LOOKING BACK, MOVING FORWARD

Archivists in the Hunt Library, working with faculty in the Robotics Institute and across campus, are taking a thorough look at CMU’s remarkable history of robotics with The Robotics Project, a multi-phase, multi-year project that not only preserves CMU’s storied legacy in robotics, but also enhances our understanding of the people and technologies that helped create the scientific discipline, field of practice and cultural force that is robotics.

Occasionally, even as scientists, it can be helpful to look back at our accomplishments not only to give important milestones their proper recognition, but to give us perspective to continue our push forward to uncover what comes next. In this issue of The LINK, you will discover many instances where SCS students and faculty have reviewed past experiences—both recent and distant—in order to boldly step into the future.

Team Explorer, fresh off competing in the three-year DARPA Subterranean (SubT) Challenge, looks back on lessons learned during their admirable performance to push toward new technologies that were non-existent before the competition began, to bring them to market and to the world of robotic exploration for places where humans cannot or should not go.

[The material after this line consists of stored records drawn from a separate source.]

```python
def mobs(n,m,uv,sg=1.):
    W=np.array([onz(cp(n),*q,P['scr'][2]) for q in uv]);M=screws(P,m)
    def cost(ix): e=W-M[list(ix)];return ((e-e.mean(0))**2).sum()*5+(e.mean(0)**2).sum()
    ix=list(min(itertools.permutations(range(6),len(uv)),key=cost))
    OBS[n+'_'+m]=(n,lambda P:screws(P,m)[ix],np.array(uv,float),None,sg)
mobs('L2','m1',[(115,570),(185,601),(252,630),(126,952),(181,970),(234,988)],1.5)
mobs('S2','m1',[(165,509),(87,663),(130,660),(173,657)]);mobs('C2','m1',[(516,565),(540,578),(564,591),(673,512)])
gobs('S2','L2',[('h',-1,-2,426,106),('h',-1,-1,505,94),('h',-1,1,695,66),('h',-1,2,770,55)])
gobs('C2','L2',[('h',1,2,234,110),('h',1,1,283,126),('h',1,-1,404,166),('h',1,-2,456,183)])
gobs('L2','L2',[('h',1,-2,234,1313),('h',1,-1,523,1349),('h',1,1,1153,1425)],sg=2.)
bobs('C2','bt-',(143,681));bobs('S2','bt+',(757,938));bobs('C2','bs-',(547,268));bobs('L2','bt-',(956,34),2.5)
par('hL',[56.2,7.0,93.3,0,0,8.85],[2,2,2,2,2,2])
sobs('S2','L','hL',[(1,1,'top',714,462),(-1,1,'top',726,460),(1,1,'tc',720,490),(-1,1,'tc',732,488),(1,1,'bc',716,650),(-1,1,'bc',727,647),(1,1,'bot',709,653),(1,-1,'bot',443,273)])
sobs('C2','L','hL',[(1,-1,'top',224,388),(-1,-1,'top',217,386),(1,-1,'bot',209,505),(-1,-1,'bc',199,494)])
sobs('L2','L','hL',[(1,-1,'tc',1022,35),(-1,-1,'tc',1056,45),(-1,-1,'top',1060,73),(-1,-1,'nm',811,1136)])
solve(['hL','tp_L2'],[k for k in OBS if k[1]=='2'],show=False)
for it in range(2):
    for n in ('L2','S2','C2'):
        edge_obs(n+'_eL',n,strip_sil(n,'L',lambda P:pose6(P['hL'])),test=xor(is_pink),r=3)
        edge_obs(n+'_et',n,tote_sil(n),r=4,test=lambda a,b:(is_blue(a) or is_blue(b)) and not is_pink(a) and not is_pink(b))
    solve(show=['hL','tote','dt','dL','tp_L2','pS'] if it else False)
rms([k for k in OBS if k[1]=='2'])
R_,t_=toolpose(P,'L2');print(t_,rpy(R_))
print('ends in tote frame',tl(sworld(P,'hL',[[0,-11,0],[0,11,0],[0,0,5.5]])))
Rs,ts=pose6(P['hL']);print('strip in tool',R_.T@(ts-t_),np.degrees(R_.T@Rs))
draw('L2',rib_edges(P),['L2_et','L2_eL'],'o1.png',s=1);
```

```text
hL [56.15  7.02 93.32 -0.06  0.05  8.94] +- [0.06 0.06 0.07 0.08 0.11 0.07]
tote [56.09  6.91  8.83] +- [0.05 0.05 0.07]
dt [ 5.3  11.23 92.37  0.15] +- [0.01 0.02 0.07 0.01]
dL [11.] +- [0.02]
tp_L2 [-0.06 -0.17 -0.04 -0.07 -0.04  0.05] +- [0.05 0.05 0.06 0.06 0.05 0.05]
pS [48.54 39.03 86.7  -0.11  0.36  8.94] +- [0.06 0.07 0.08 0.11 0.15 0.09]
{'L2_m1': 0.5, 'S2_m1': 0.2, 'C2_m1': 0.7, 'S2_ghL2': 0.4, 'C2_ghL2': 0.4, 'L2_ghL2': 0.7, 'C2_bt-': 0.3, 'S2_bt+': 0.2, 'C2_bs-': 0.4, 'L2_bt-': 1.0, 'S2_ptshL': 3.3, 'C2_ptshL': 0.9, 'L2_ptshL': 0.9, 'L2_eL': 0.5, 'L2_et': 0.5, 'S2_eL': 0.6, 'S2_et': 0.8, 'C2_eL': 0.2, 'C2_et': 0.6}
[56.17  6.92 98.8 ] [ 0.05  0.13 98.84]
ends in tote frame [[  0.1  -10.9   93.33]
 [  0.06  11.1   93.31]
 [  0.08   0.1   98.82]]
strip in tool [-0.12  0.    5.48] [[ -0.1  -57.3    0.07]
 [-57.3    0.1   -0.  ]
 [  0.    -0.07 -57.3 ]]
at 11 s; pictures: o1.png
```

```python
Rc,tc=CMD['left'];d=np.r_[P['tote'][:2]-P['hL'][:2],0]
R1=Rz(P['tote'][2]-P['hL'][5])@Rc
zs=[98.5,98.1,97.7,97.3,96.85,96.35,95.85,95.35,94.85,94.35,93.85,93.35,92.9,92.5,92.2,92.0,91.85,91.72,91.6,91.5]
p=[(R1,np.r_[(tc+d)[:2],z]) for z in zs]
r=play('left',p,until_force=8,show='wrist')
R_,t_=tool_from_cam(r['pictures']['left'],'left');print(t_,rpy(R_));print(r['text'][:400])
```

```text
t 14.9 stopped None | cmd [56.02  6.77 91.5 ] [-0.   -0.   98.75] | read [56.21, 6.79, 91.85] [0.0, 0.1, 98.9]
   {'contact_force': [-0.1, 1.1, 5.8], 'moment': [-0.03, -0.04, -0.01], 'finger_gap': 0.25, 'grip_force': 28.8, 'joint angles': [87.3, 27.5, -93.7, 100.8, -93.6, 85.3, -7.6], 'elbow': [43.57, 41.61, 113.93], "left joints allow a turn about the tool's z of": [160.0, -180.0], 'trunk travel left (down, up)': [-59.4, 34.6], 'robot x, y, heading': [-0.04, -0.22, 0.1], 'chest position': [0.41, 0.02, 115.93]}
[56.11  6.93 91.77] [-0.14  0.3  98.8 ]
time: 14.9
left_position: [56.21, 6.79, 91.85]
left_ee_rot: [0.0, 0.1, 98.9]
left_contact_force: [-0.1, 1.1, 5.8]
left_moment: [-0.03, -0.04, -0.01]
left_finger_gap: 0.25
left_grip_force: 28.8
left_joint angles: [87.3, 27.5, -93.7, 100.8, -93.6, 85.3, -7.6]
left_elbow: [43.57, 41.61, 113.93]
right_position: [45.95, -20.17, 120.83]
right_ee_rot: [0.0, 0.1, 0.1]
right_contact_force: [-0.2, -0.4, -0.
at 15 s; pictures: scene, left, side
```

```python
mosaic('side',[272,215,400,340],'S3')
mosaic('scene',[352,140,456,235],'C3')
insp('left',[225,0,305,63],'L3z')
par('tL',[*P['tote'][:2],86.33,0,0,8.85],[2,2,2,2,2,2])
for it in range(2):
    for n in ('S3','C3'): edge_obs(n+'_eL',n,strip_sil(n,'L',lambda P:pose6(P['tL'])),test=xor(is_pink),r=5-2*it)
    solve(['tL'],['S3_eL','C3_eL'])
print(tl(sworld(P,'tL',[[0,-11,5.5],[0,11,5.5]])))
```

Our Student Spotlight features Kayo Yin, a remarkable graduate student in the Language Technologies Institute, who has surveyed current areas of focus and sees the path forward to include American Sign Language as an important and (until now, neglected) field of study.

We recently celebrated the official opening of the JPMorgan Chase & Co. AI Maker Space. The first makers’ space of its kind that focuses on the creation of software, the new lab offers students from across campus access to necessary tools including robots, drones and smart devices so that they may collaborate on innovative AI agents.

A little more than 15 years ago, Matthew Johnson-Roberson, then an undergraduate student in the Robotics Institute, wanted to make his mark in the field. And that he did, most recently serving as an associate professor of engineering at University of Michigan’s Department of Naval Architecture and Marine Engineering and the Department of Electrical Engineering and Computer Science, as well as the co-director of UM’s Ford Center for Autonomous Vehicles. I’m pleased that he’s returned to campus as the next director of our Robotics Institute, the sixth director in our history. We welcome him back to SCS as he’ll help shape next generations of CMU roboticists.

Our Institute for Software Research’s Kathleen Carley and her team are pouring over conspiracy theories perpetuated on social media to find the root sources of misinformation in order to help people think more critically in a digital world. This work parallels efforts from within the SCS community to study how AI can assist in large-scale problems such as global food security, health care, the future of transportation and consumer privacy in a networked world. As you will also read, these efforts have resulted in CMU being part of four National Science Foundation AI Institutes.

As global and complex challenges continue, our work emerges as key to finding solutions. We look back to the time when we were not able to gather, a time when the pandemic laid bare inequalities in our society. We do this to learn the lessons of our experiences, both individual and shared, and use them as inspiration to continue working toward a brighter future.